Abstract: The tribe Knoxieae consists of genera formerly included in (at least) four tribes of the Rubiaceae (the coffee family). Apart from Knoxia itself, which is mainly Indomalesian, the group is from Africa and Madagascar. Most genera are herbaceous or shrubby, but small trees are also present. They generally have fimbriate, colleter-tipped stipules and five-merous flowers with unequal calyx lobes. We present a molecular phylogeny of the group (based on two chloroplast markers, rps16 and trnT-F, and the nuclear ITS) and discuss the morphological support for the resulting groups and the taxonomic consequences of the phylogeny. Two hundred and sixty-one new sequences from 90 species have been obtained. Of the 19 genera of the Knoxieae, all but three (two monotypic and one with two species) are represented. The genera Calanda, Chlorochorion, Neopentanisia, and Paraknoxia are merged with Pentanisia. Pentas is shown to be not monophyletic and is split into the new genera Phyllopentas, Dolichopentas, and Rhodopentas. We also suggest the Pentas subgenera Megapentas and Chamaepentadoides be included in Chamaepentas. The genus Carphalea is also shown to be not monophyletic and for the African members of the genus (section Dirichletia) the name Dirichletia should be used. Placopoda is suggested to be merged with Dirichletia. Triainolepis is enlarged to include Paratriaina and Thyridocalyx. The tribal position of Lathraeocarpa is discussed. Twenty-nine new combinations for species and seven for infraspecific taxa are made. A key to the genera of Knoxieae is provided.

Paraphyly of Paederieae, recognition of Putorieae and expansion of Plocama (Rubiaceae-Rubioideae)

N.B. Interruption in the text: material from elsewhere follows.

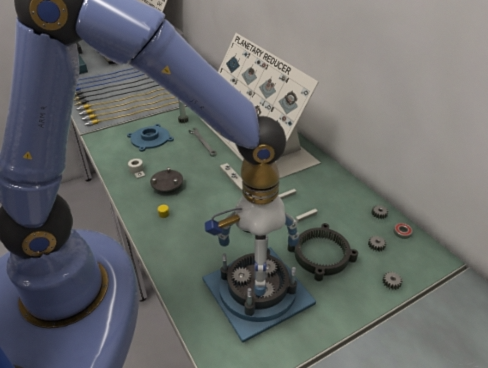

Abstract: This thesis deals with phylogenetic relationships at different taxonomic levels. All the plants studied are or have been included in the order Gentianales, which comprises about 17 200 species. The phylogenies are based on parsimony analyses of nucleotide sequence data (DNA) from different regions in the chloroplast genome, but morphological characteristics have also been studied. Analyses of sequence data from the genes rbcL and ndhF provide the interfamilial structure of the order Gentianales, shown to comprise the families Apocynaceae (incl. Asclepiadaceae), Gelsemiaceae, Gentianaceae, Loganiaceae, and Rubiaceae. Exclusion of certain genera from the Loganiaceae is confirmed and their phylogenetic positions are clarified. Some of these genera remain within the Gentianales, while others belong to other orders. Exclusion of the tribe Buddlejeae from the Loganiaceae is confirmed, and a monophyletic group formed by Buddleja, Emorya, Gomphostigma, and Nicodemia is recognized and placed in the Lamiales. The Loganiaceae s.str. forms, after these exclusions, a strongly supported monophyletic group comprising 13 genera. The tribe Paederieae in the family Rubiaceae is analysed using sequence data from the regions rbcL gene, rps16 intron, and the regions trnT-F, and is shown to be paraphyletic. These results lead to a new circumscription of Paederieae comprising the genera Leptodermis, Paederia, Serissa, and Spermadictyon. The tribe Putorieae is reestablished with the single genus Plocama, including 34 species. Aitchisonia, Choulettia, Crocyllis, Gaillonia, Jaubertia, Pseudogaillonia, Pterogaillonia, and Putoria are reduced to synonyms of Plocama based on the molecular analyses and morphological studies. The Mediterranean species of the re-circumscribed Plocama, previously segregated as the genus Putoria, are revised. Two species, Plocama calabrica and P. brevifolia, are recognized, their synonymics are established, and seven lectotypes are selected.